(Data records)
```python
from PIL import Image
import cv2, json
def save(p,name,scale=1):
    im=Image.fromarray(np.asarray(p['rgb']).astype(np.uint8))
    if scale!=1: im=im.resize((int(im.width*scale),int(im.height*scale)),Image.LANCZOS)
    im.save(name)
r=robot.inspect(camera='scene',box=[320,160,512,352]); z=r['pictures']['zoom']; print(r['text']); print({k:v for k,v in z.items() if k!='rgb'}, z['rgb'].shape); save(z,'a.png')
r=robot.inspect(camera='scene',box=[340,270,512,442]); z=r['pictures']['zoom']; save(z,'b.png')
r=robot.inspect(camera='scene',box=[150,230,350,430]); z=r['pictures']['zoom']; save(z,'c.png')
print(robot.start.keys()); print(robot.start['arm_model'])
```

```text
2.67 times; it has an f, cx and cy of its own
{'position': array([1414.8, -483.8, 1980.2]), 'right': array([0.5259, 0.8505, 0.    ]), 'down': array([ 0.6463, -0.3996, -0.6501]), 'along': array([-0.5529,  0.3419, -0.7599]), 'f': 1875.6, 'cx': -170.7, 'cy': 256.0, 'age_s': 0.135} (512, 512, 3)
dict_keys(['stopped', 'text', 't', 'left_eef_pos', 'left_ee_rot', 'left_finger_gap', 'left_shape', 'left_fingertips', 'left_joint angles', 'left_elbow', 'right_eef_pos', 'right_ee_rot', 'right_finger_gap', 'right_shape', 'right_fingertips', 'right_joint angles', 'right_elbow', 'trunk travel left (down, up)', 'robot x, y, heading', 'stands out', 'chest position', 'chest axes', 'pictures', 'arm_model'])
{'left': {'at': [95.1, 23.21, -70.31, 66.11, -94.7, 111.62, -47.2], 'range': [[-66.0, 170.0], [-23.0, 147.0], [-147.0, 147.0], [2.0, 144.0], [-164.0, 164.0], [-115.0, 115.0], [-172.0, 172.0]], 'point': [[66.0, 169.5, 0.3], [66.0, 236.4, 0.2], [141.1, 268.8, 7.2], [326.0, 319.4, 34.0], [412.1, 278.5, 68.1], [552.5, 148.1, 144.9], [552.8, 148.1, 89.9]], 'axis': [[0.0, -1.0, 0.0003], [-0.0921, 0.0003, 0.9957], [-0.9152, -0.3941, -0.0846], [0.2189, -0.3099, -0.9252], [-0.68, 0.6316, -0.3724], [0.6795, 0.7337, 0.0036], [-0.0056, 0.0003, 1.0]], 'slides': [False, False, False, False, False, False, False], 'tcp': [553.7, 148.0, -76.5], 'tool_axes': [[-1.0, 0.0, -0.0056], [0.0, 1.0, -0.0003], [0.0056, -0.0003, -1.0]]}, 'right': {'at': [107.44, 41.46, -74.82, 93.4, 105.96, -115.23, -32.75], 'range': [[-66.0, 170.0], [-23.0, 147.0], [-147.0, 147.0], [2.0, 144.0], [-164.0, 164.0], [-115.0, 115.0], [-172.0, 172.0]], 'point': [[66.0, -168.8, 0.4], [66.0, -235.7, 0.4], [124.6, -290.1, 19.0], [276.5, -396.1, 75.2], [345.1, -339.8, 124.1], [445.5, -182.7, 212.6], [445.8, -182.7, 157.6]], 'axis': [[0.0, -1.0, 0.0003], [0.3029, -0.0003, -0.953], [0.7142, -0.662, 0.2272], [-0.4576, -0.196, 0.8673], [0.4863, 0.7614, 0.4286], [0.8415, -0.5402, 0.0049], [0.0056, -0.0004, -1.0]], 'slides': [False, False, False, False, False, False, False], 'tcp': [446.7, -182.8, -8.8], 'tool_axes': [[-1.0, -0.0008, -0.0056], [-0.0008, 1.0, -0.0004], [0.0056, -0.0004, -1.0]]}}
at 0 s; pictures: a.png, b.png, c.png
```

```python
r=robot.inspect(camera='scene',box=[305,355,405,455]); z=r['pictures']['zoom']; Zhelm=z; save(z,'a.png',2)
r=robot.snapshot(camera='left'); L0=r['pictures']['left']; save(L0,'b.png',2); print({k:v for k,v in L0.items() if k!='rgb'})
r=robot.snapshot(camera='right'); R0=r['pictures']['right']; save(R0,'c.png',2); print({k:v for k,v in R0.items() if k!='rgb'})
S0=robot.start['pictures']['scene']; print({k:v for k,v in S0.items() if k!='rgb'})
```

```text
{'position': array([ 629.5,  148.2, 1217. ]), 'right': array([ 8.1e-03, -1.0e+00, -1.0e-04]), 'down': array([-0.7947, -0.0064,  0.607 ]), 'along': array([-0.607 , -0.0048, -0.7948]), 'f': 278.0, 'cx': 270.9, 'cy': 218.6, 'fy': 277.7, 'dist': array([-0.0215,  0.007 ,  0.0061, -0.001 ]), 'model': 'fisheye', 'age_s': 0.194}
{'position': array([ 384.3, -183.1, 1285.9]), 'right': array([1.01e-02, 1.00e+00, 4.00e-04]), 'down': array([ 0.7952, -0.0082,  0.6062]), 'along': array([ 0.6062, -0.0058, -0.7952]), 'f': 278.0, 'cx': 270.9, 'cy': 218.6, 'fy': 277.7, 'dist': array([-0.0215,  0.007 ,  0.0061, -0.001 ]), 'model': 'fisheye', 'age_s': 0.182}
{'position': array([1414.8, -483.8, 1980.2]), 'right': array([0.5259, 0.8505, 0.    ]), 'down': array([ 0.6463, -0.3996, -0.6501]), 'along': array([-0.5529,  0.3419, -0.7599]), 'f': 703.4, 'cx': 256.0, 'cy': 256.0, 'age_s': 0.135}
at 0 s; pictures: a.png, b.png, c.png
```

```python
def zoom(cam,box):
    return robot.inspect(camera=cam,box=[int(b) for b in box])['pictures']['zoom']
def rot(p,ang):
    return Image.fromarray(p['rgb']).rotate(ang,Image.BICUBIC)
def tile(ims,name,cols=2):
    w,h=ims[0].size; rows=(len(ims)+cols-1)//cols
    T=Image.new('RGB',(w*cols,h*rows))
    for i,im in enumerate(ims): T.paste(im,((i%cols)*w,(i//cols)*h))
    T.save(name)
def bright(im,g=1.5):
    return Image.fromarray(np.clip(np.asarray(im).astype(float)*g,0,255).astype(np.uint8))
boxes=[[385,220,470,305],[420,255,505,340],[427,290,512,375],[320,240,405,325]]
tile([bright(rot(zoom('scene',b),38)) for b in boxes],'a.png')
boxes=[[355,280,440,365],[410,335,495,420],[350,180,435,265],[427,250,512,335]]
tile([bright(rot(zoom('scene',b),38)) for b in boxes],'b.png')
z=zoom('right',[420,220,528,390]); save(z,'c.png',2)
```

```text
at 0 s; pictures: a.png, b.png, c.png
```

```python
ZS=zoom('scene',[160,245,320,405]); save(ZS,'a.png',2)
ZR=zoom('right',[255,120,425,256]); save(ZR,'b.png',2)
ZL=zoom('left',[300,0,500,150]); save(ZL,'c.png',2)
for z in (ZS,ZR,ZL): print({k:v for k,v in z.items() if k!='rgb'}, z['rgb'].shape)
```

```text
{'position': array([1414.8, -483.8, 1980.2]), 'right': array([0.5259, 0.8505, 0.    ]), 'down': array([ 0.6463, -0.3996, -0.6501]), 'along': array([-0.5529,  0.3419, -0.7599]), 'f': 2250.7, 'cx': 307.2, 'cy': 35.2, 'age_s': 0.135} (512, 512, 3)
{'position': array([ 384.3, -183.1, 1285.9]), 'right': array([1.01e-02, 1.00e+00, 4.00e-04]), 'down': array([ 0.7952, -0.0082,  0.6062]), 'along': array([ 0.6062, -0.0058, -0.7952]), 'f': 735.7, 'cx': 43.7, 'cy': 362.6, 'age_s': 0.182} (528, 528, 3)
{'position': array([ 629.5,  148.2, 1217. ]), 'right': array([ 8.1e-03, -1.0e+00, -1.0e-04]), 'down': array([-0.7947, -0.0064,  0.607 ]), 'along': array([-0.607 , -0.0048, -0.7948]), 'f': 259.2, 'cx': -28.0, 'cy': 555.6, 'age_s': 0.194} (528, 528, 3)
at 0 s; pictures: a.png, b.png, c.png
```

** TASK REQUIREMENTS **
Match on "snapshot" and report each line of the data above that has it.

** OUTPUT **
r=robot.snapshot(camera='left'); L0=r['pictures']['left']; save(L0,'b.png',2); print({k:v for k,v in L0.items() if k!='rgb'})
r=robot.snapshot(camera='right'); R0=r['pictures']['right']; save(R0,'c.png',2); print({k:v for k,v in R0.items() if k!='rgb'})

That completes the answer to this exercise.